Check out EIA’s July Short-Term Energy Outlook (#STEO), which provides forecasts through the end of the next calendar year for consumption, supply, trade, and prices across major fuel types. https://t.co/rHp1NDfbcb pic.twitter.com/sFYWj0UTMJ— EIA (@EIAgov) July 7, 2020
“Changes in supply and demand have shifted global oil markets from an estimated 21 million barrels per day of oversupply in April to inventory draws in June,” EIA Administrator Linda Capuano said in a statement. “EIA estimates June consumption increased by almost 10 million barrels per day from April at the same time that global supply fell by 12 million barrels per day as a result of reduced production from OPEC+ and price-driven declines in the United States and Canada.”
Oil industry analyst Tom Kloza, the founder of the Oil Price Information Service, told Transport Topics domestic oil production should increase as oil demand improves when the coronavirus eventually wanes.
“This is not the end of shale; rocks don’t die,” he said. “It will come back, probably in 2021 and 2022, when we get a little bit higher prices.”
But while the EIA is forecasting an uptick in domestic production, the weekly Baker-Hughes rig count shows that less oil is being produced in the U.S.
For the week ending July 2, 263 rigs were in operation. That’s two fewer than the previous week and 700 fewer than the same period in 2019.
Another critical factor in future domestic oil production may be the decision by several energy companies and a federal judge concerning two major pipelines.

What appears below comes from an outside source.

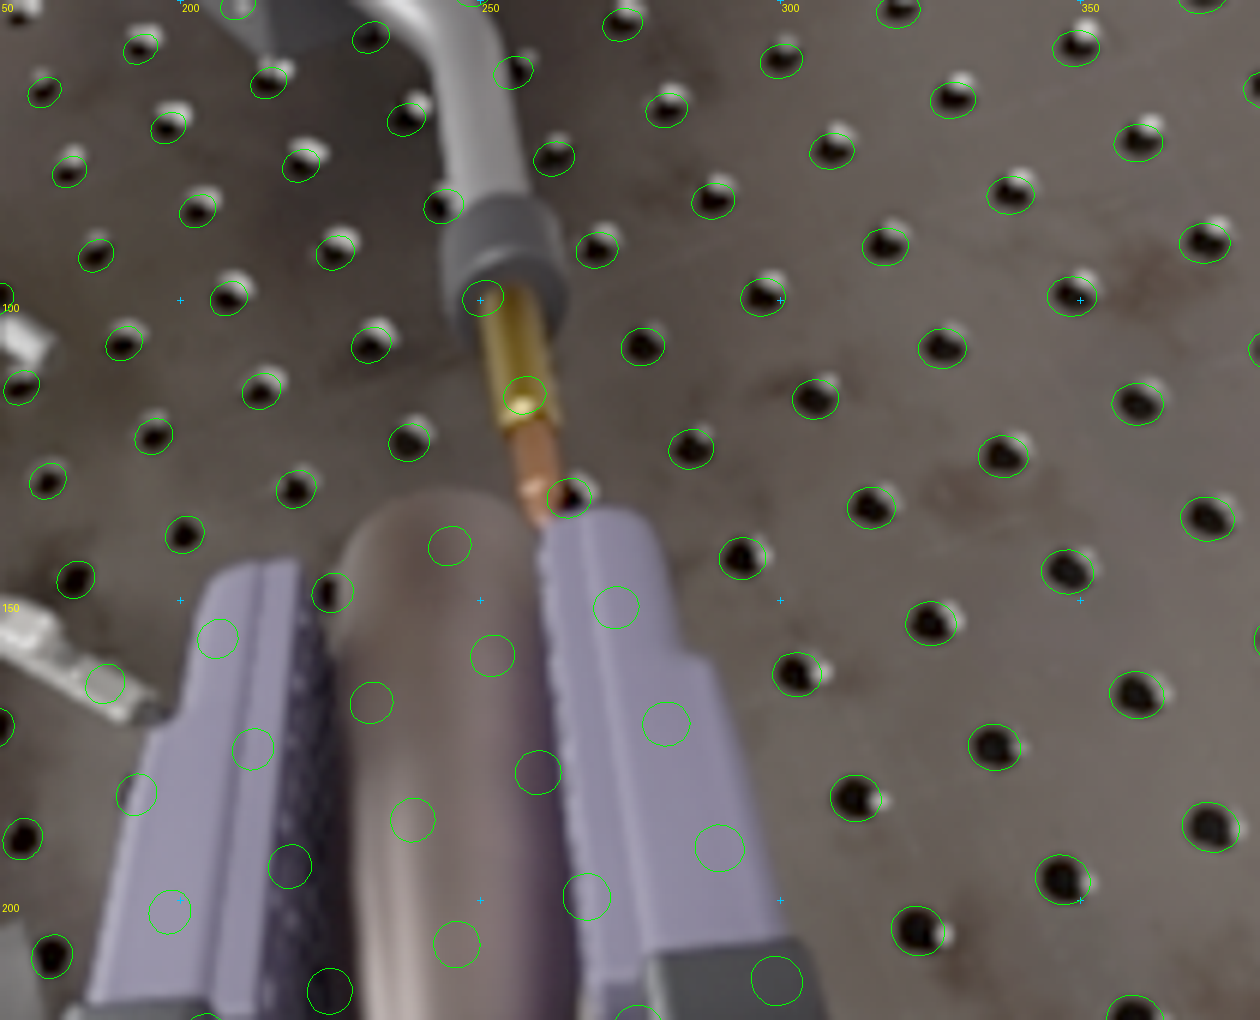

On July 5, Dominion Energy and Duke Energy canceled the Atlantic Coast Pipeline due to what it called “ongoing delays and increasing cost uncertainty, which threatens the economic viability of the project.” The $8 billion, 600-mile natural gas pipeline was to have run from Harrison County, W.Va., to Robeson County, N.C.
“This announcement reflects the increasing legal uncertainty that overhangs large-scale energy and industrial infrastructure development in the United States. Until these issues are resolved, the ability to satisfy the country’s energy needs will be significantly challenged,” Dominion Energy Chairman Thomas Farrell and Duke Energy CEO said Lynn Good in a joint statement.
Members of the Standing Rock Sioux Tribe and their supporters march toward the White House on March 10, 2017. Years of protests paid off this week for the tribe when a federal judge ordered the shutdown of the Dakota Access Pipeline. (Manuel Balce Ceneta/Associated Press)
In another pipeline-related matter, federal judge James Boasberg ordered the Dakota Access Pipeline to shut down for additional environmental review more than three years after it began pumping oil, handing a victory to the Standing Rock Sioux Tribe in South Dakota.
In his order, the judge said he was “mindful of the disruption” that shutting down the pipeline would cause, but it must be done within 30 days. The pipeline owner, Energy Transfer Partners of Dallas, says it plans to ask a court to halt the order and will seek an expedited appeal.
Oil industry analyst Phil Flynn told Transport Topics he’s worried shutting down the pipelines could reduce domestic energy production in the long run.
“By shutting down these pipelines, you’re also going to hurt further the U.S. shale industry, which is already struggling because of COVID-19,” he said. “It’s going to also reduce our energy security because we’ll be more reliant on foreign actors for our energy. It’s also going to lead to the loss of more jobs and more bankruptcies in the shale industry.”